Como verán, no es que el argumento sea nada del otro mundo, y desde el primer momento se adivina que la historia de una chica atractiva ayudando al protagonista a ser más hombre para acabar seduciendo a la dueña de sus sueños que lo desprecia y ningunea sólo puede acabar con el amor entre ambos. Lo importante de verdad es la sucesión de chistes, a cual más gamberro que campan por sus anchas por la película. Unos chistes que van de lo zafio a lo puramente escatológico y que si bien en algunos casos consiguen fácilmente la carcajada en otros son demasiado desagradables como para aplaudir el ingenio de MacFarlane, que hecha por la borda cualquier momento de inspiración anterior cuando se deja llevar por sus propios tics.
Siendo justo, son más los chistes correctos (algunos incluso brillantes) que los escatológicos, pero estos segundos tienen una fuerza y contundencia tal que al final se conservan en la memoria por encima del resto, haciéndonos pensar que la película parece peor de lo que en realidad es. Además, la presencia del propio MacFarlane hace que el humor visual quede en segundo plano ante un uso y abuso de diálogos para su mayor lucimiento, con lo que cas nos encontramos con una sucesión de monólogos que terminan por cansar.

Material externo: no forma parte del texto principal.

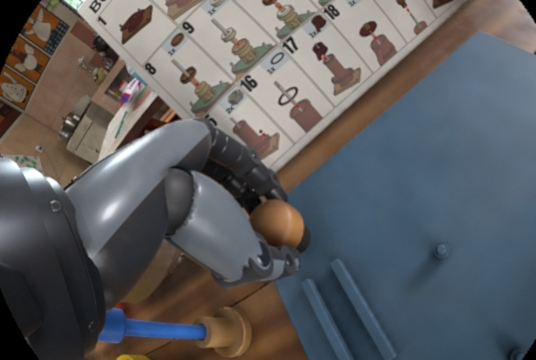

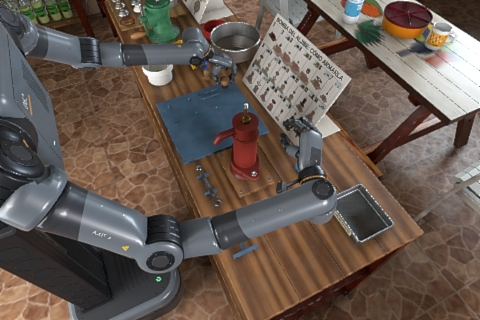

Aciertos y despropósitos a partes iguales, lo mejor es el retrato realista que se ofrece de la época (mucho menos limpia y glamurosa de lo que Gary Cooper y compañía nos querían hacer creer), sucia y cruel. Y, como en Ted, las dos escenas más aplaudidas y recordadas serán las correspondientes a los cameos (la aparición de Flash Gordon en aquella es sustituida por dos inesperados protagonistas de westerns), que lamentablemente pierden fuerza al haber sido publicitados con anterioridad en diversos medios (y hablo también de revistas especializadas, que no siempre es todo culpa de Internet) y que, por supuesto, no voy a revelar aquí. Nos quedamos así con la reflexión con la que Albert describe al Salvaje Oeste y con algunos momentos especialmente inspirados como los padres de Albert, la coña con las fotografías, etc. Claro que los mejores chistes son, como es habitual, los que ya se ven en el tráiler.
Irregular en su ritmo y para paladares poco sensibles, la película divierte y entretiene, pero deja con una amarga sensación de que se ha perdido la oportunidad de ofrecer una gran comedia, de la que se queda sólo a las puertas.